CLOCKWORK ORANGE (CWO) As discussed above, DNA microarrays probing the expression of the entire Drosophila genome were used to identify genes regulated by the circadian clock (Claridge-Chang et al., 2001; McDonald and Rosbash, 2001; Ceriani et al., 2002; Y. Lin et al., 2002; Ueda et al., 2002). One of them was cg171°°. With the use of an inducible CLK—Glucocorticoid receptor fusion, it was found in cell culture and in fly heads to be a primary target of CLK (Kadener et al., 2007). Indeed, its promoter contains E-boxes similar to those of per and tim. CG17100 was renamed CLOCKWORK ORANGE (CWO) (Figure 5) because it is an Orange domain containing bHLH protein (Lim et al., 2007). CWO binds E-boxes, and represses both basal E-box-containing promoter activity and CLK-mediated transactivation in cell culture (Kadener et al., 2007; Lim et al., 2007; Matsumoto et al., 2007). Surprisingly, however, mRNA oscillations of most CLK/ CYC regulated genes show a blunted peak in cwo loss-of-function mutants (Kadener et al., 2007; Lim et al., 2007; Matsumoto et al., 2007; Richier et al., 2008). Peaks of mRNA cycling are reduced for per and tim, and for two other CLK/CYC targets that will be discussed in section 15.2.4 (pdple and vri). For some of these genes, trough levels are nevertheless increased as well. In sharp contrast, cwo mRNA is constantly high in cwo mutant flies. Taken together these results indicate that different CLK/CYC target genes are differentially sensitive to CWO. CWO might be predominantly a repressor in the case of its own gene regulation, while on other circadian genes it might both inhibit transcription at certain times of the cycle, and promote full activation at other times (Figure 5). It is conceivable that CWO contributes to the recruitment of activators that will help in opening chromatin, and promote the return of CLK/CYC on the promoter. However, how CWO is being displaced from chromatin is unclear. CWO protein levels do not cycle robustly (only about two-fold in the circadian neurons regulating behavior), but CWO could be modified by kinases, for example. Alternatively, it might be the state of CLK phosphorylation — regulated by PER and DBT (see section 15.2.2.1) — that determines its DNA binding affinity, and thus whether it is CLK/CYC or CWO that is bound to the promoter.
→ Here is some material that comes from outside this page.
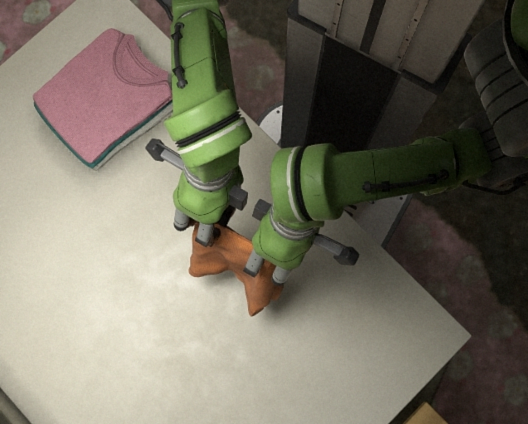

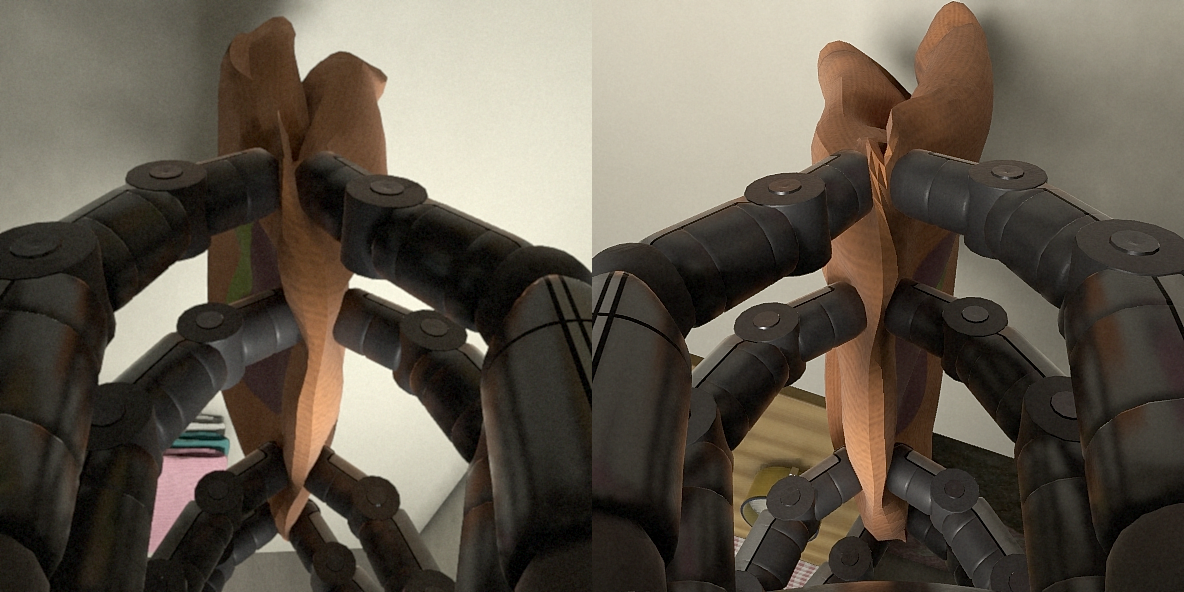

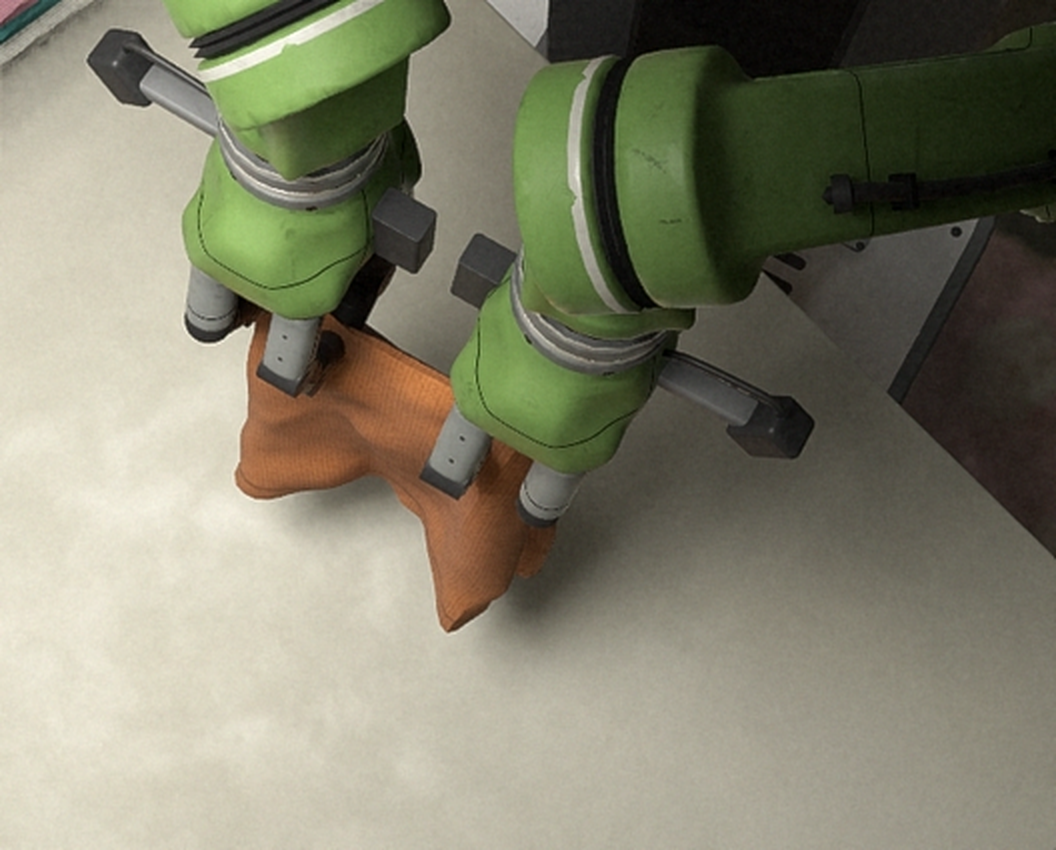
Behaviorally, severe hypomorphic cwo mutants, or even null mutants, are rhythmic. However, rhythms have a long period and amplitude is affected to diverse degrees, depending on the genetic manipulations that were used to reduce CWO levels (RNA interference (RNAi), P-element insertion, null mutation) (Kadener et al., 2007; Lim et al., 2007; Matsumoto et al., 2007; Richier et al., 2008). Most significantly, in null mutants rhythms were actually only slightly reduced in amplitudes, and persisted for at least 10 days (Richier et al, 2008). CWO therefore acts as a modulator of circadian rhythms, important for setting the proper pace of the circadian clock, but it is not required for circadian rhythms to occur and to persist.
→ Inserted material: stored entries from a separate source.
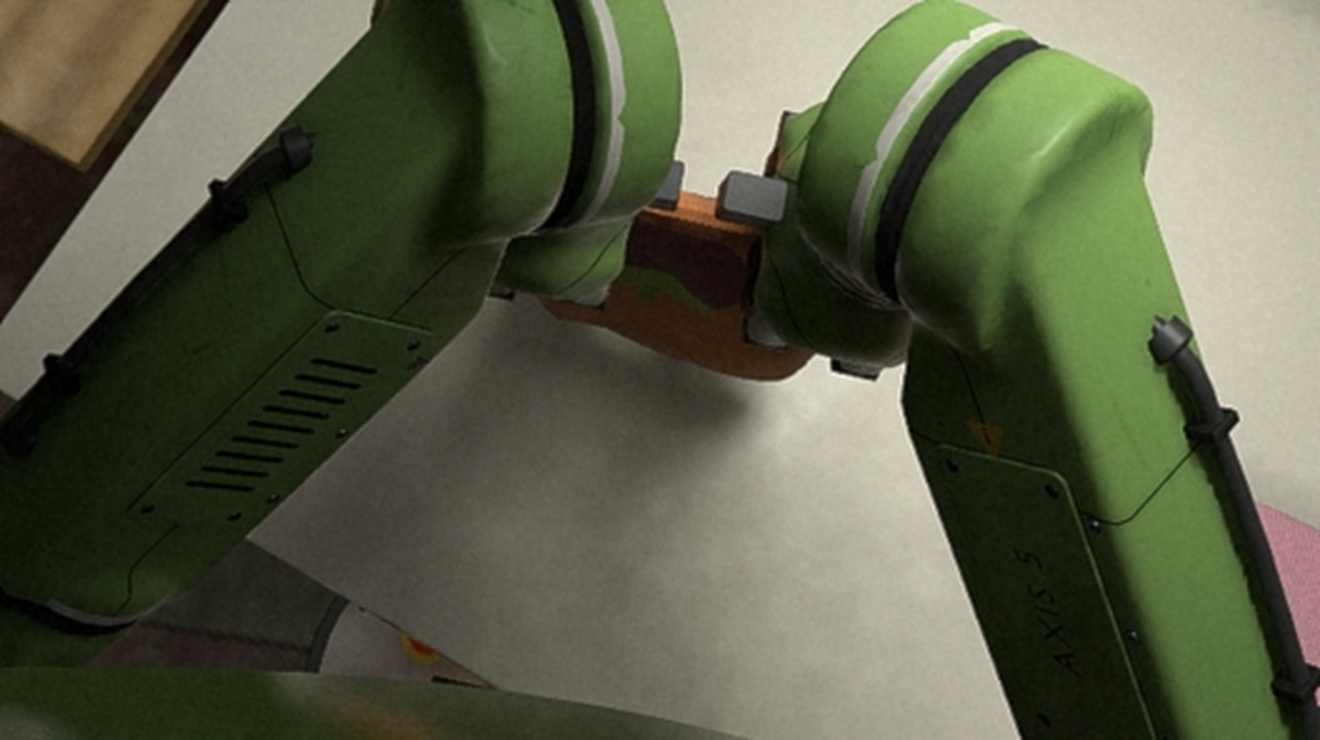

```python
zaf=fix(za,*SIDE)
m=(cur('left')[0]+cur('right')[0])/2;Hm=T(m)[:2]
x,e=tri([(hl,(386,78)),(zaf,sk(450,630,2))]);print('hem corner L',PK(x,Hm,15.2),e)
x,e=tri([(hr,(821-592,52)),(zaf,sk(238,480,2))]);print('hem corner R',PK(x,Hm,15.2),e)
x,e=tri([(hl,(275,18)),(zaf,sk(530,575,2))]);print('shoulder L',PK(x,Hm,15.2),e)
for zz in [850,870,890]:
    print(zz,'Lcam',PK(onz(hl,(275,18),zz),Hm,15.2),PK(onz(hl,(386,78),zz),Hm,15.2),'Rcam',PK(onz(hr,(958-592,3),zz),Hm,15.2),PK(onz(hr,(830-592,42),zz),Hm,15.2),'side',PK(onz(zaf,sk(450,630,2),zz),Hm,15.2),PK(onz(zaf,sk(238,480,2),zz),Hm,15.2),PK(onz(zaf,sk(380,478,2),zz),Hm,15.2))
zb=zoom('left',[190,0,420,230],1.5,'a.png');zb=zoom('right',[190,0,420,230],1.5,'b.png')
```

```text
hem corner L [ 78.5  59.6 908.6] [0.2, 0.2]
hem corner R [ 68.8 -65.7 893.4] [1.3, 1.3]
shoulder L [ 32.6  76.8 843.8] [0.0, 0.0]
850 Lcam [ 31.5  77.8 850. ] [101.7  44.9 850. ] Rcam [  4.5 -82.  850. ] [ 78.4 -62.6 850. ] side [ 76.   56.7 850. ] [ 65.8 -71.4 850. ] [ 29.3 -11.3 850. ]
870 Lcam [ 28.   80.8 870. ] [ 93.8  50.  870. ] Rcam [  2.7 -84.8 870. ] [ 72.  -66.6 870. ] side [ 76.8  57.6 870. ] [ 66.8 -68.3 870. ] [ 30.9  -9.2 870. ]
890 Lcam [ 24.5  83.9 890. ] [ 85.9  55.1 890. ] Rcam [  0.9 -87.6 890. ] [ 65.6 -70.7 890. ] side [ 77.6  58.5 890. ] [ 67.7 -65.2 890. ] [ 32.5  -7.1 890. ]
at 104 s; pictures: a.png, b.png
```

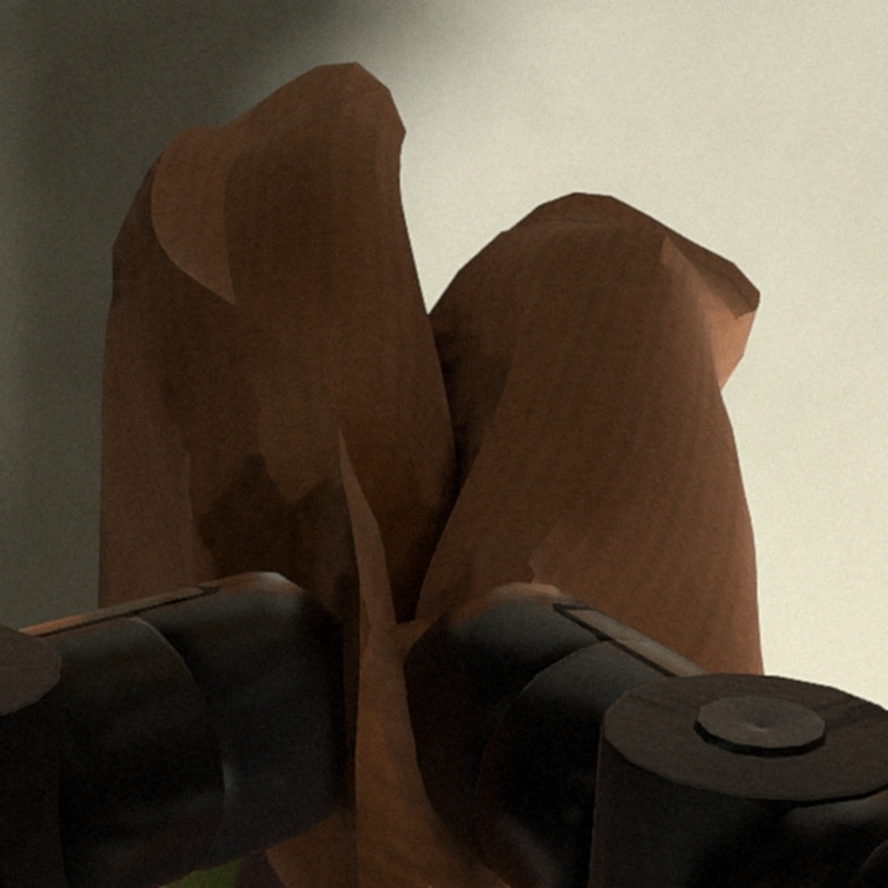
Figure 5 Interlocked feedback loops. The PER feedback loop is modulated by cwo, which is itself regulated by this loop. CWO is a transcriptional repressor, but it also appears to be necessary for full activation of a subset of CLK/CYC regulated genes (dotted arrow). A second loop is attached to the PER loop. VRI and PDP1 generate circadian transcriptional rhythms peaking early during the light phase (left), in antiphase of those generated by the PER loop (right).
It should be noted that there are other members of the bHLH/Orange family. It is thus possible that one of them could partially substitute for CWO (Matsumoto et al., 2007), but whether this indeed happens has not yet been reported.